6111 sayılı Yasanın 44.maddesi ile değişik 5510 sayılı Yasanın “Yersiz Ödemelerin Geri Alınması” başlıklı 96. maddesinde;
"Kurumca işverenlere, sigortalılara, isteğe bağlı sigortalılara gelir veya aylık almakta olanlara ve bunların hak sahiplerine, genel sağlık sigortalılarına ve bunların bakmakla yükümlü olduğu kişilere, fazla veya yersiz olarak yapıldığı tespit edilen bu Kanun kapsamındaki her türlü ödemeler;
a) Kasıtlı veya kusurlu davranışlarından doğmuşsa, hatalı işlemin tespit tarihinden geriye doğru en fazla on yıllık sürede yapılan ödemeler, bu ödemelerin yapıldığı tarihlerden,
b) Kurumun hatalı işlemlerinden kaynaklanmışsa, hatalı işlemin tespit tarihinden geriye doğru en fazla beş yıllık sürede yapılan ödemeler toplamı, ilgiliye tebliğ edildiği tarihten itibaren yirmidört ay içinde yapılacak ödemelerde faizsiz, yirmidört aylık sürenin dolduğu tarihten sonra yapılacak ödemelerde ise bu süre sonundan, itibaren hesaplanacak olan kanunî faizi ile birlikte, ilgililerin Kurumdan alacağı varsa bu alacaklarından mahsup edilir, alacakları yoksa genel hükümlere göre geri alınır.

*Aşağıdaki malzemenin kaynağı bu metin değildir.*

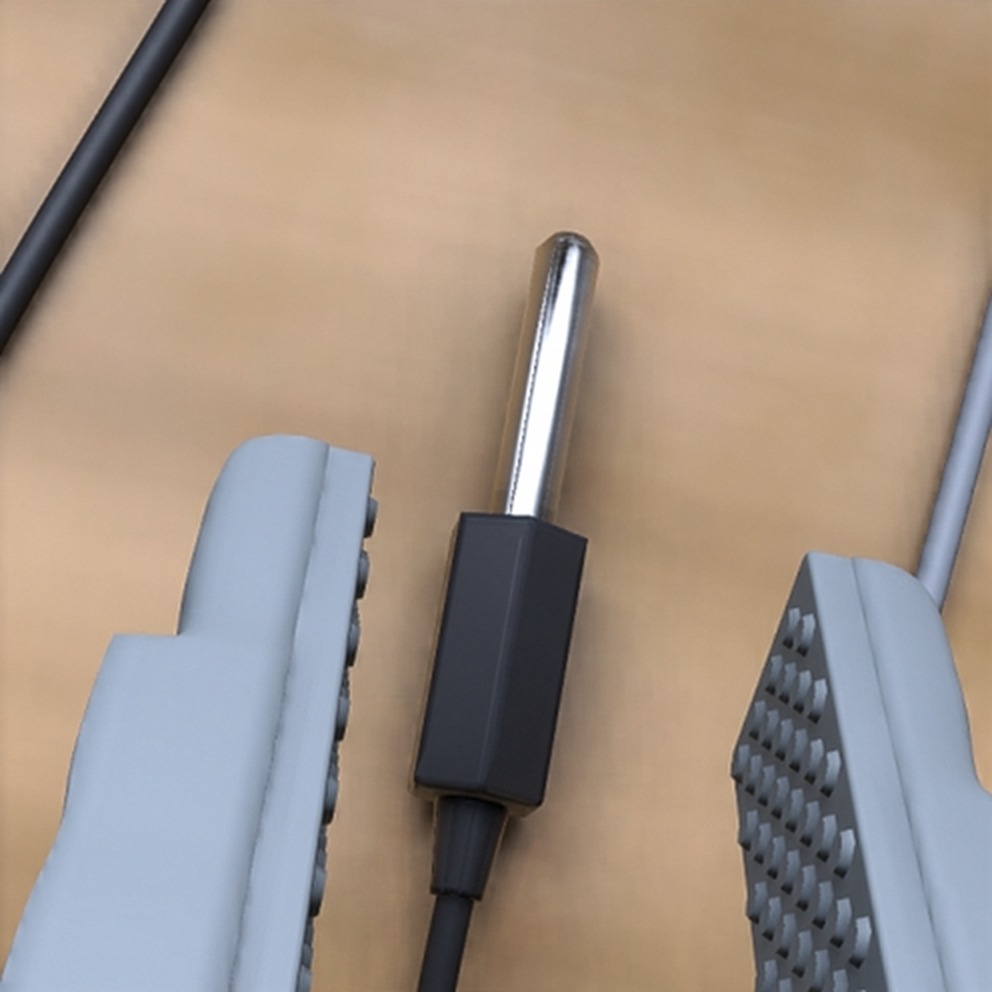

Alacakların yersiz ödemelere mahsubu, en eski borçtan başlanarak borç aslına yapılır, kanunî faiz kalan borca uygulanır. Bu hüküm ilgili hak sahiplerinin muvafakat etmeleri kaydıyla, aynı dosyadan diğer bir hak sahibine yapılan yersiz ödemelere mahsubunda da uygulanır.
Yersiz ödemenin gelir ve aylıklardan kesilmesinde, kesintinin başlayacağı ödeme dönemi başı itibarıyla kanunî faizi ile birlikte hesaplanan borç tutarı, gelir ve aylıktan % 25 oranında kesilmek suretiyle uygulanır.

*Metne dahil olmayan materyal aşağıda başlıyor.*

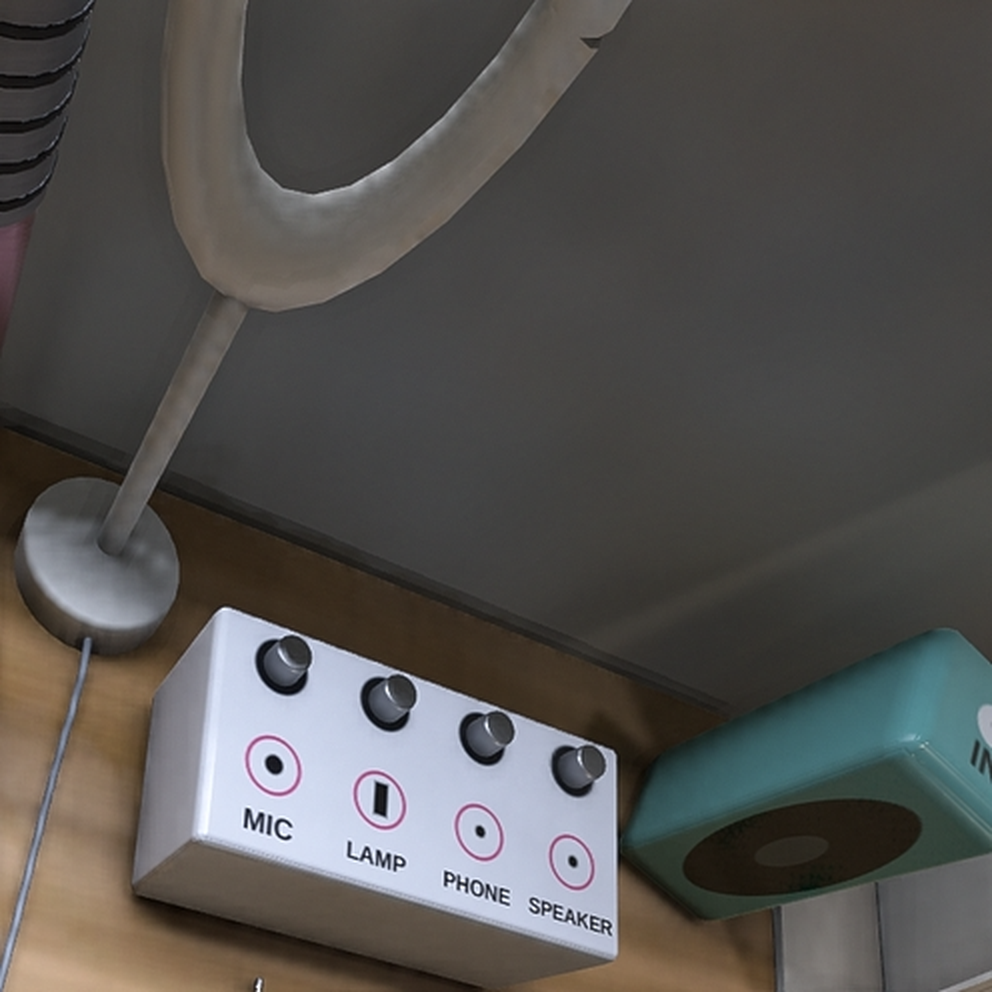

Yersiz ödemelerin tespiti ile geri alınmasına ve bu maddenin uygulanmasına ilişkin usûl ve esaslar, Kurum tarafından çıkarılacak yönetmelikle düzenlenir.” hükmü yer almaktadır.
Yukarıda yapılan açıklamaların ışığında 5510 sayılı Kanunun 96. maddesinin değerlendirilmesi suretiyle karar verilmesi gerektiğinde kuşku bulunmamaktadır. (Hukuk Genel Kurulunun 15.6.2011 gün ve 2011/21-196-396 E.K. sayılı kararı da aynı yöndedir)
Açıklanan nedenlerle, mahkemece öncelikle, 5510 sayılı Kanunun 96. maddesi kapsamında araştırma ve inceleme yapılarak, yersiz ödemenin davacı sigortalının kasıtlı ve kusurlu davranışından mı, davalı Sosyal Güvenlik Kurumunun hatalı işleminden mi kaynaklandığı; eş söyleyişle davacının sebepsiz zenginleşmede iyiniyetli olup olmadığı hususlarının belirlenmesi; ardından da yine 5510 sayılı Kanunun 96. maddesi hükmü gözetilerek yapılacak değerlendirme ve varılacak sonuç ile iade yükümünün kapsamı konusunda bir karar verilmesi gerekirken yerinde olmayan gerekçeyle yazılı şekilde karar verilmesi usul ve yasaya aykırı olup bozma nedenidir.
O halde davalı Kurumun bu yönleri amaçlayan temyiz itirazları kabul edilmeli ve hüküm bozulmalıdır.
SONUÇ: Hükmün yukarıda açıklanan nedenlerle BOZULMASINA, 21.02.2013 gününde oybirliğiyle karar verildi.